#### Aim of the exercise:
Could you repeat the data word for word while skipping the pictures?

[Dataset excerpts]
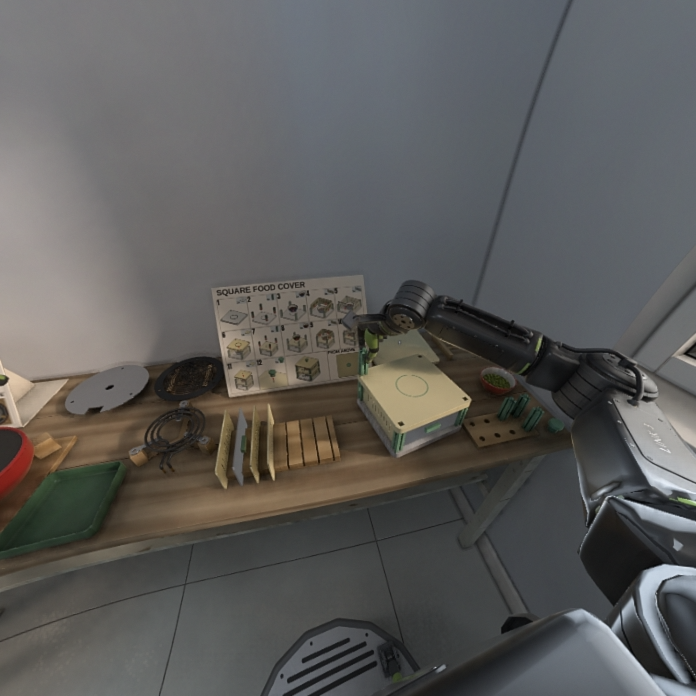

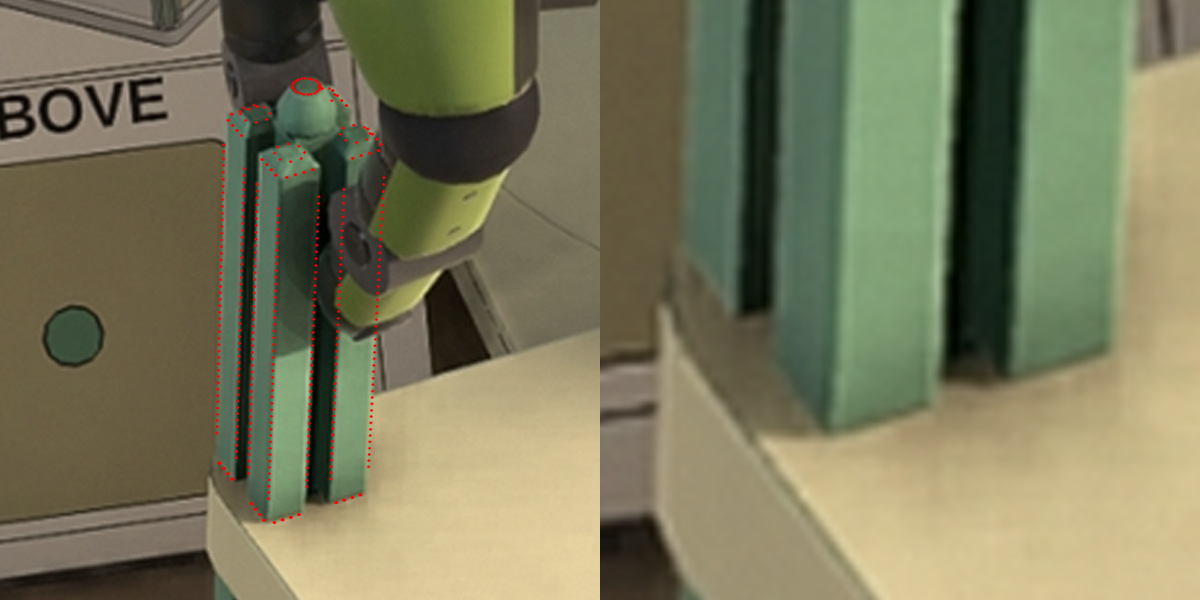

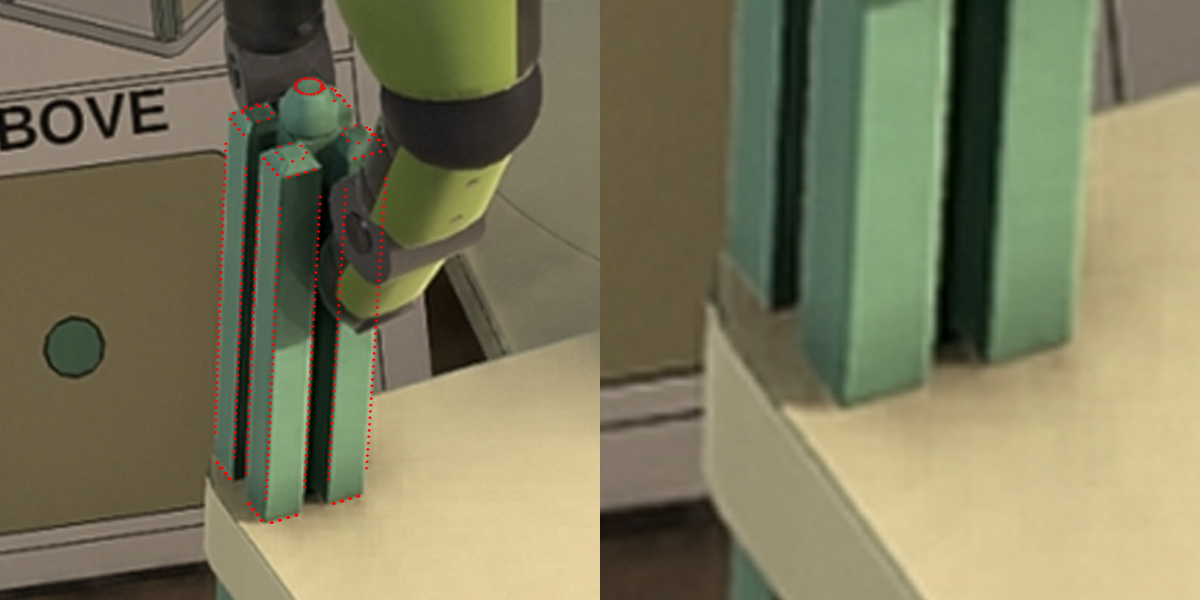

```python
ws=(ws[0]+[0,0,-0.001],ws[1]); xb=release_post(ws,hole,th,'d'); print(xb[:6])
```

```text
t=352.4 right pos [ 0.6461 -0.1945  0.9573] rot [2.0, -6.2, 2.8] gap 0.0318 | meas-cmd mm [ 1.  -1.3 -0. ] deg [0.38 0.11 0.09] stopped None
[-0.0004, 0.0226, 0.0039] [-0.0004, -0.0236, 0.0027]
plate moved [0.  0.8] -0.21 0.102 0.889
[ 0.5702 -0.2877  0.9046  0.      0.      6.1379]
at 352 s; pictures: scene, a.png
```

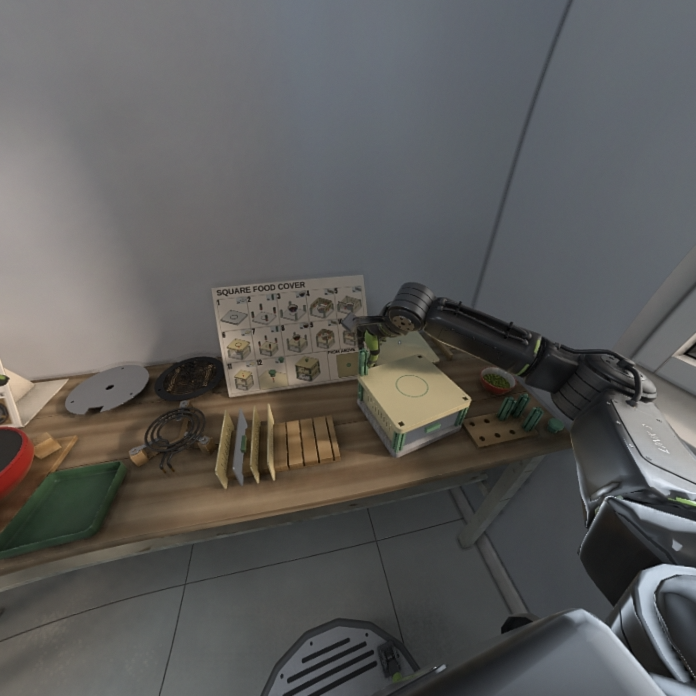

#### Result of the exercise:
```python
ws=(ws[0]+[0,0,-0.001],ws[1]); xb=release_post(ws,hole,th,'d'); print(xb[:6])
```

```text
t=352.4 right pos [ 0.6461 -0.1945  0.9573] rot [2.0, -6.2, 2.8] gap 0.0318 | meas-cmd mm [ 1.  -1.3 -0. ] deg [0.38 0.11 0.09] stopped None
[-0.0004, 0.0226, 0.0039] [-0.0004, -0.0236, 0.0027]
plate moved [0.  0.8] -0.21 0.102 0.889
[ 0.5702 -0.2877  0.9046  0.      0.      6.1379]
at 352 s; pictures: scene, a.png
```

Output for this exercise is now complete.